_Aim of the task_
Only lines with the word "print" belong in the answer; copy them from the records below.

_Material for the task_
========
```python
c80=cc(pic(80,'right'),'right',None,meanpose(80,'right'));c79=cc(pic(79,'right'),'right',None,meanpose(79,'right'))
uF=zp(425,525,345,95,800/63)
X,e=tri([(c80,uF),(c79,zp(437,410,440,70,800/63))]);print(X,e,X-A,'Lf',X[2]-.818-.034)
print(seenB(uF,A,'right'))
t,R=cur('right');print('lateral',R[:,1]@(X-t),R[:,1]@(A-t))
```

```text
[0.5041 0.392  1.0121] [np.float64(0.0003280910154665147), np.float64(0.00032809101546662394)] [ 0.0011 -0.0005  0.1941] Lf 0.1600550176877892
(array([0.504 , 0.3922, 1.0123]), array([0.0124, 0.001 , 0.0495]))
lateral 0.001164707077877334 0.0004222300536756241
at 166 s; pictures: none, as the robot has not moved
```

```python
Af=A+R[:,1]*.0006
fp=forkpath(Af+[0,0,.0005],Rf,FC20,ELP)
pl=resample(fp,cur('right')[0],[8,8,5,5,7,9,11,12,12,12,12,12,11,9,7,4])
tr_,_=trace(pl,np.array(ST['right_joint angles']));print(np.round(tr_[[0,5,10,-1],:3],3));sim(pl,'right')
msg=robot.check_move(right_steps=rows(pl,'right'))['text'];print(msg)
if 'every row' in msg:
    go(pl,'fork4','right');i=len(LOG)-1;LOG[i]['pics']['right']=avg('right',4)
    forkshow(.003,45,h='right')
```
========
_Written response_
X,e=tri([(c80,uF),(c79,zp(437,410,440,70,800/63))]);print(X,e,X-A,'Lf',X[2]-.818-.034)
print(seenB(uF,A,'right'))
t,R=cur('right');print('lateral',R[:,1]@(X-t),R[:,1]@(A-t))
tr_,_=trace(pl,np.array(ST['right_joint angles']));print(np.round(tr_[[0,5,10,-1],:3],3));sim(pl,'right')
msg=robot.check_move(right_steps=rows(pl,'right'))['text'];print(msg)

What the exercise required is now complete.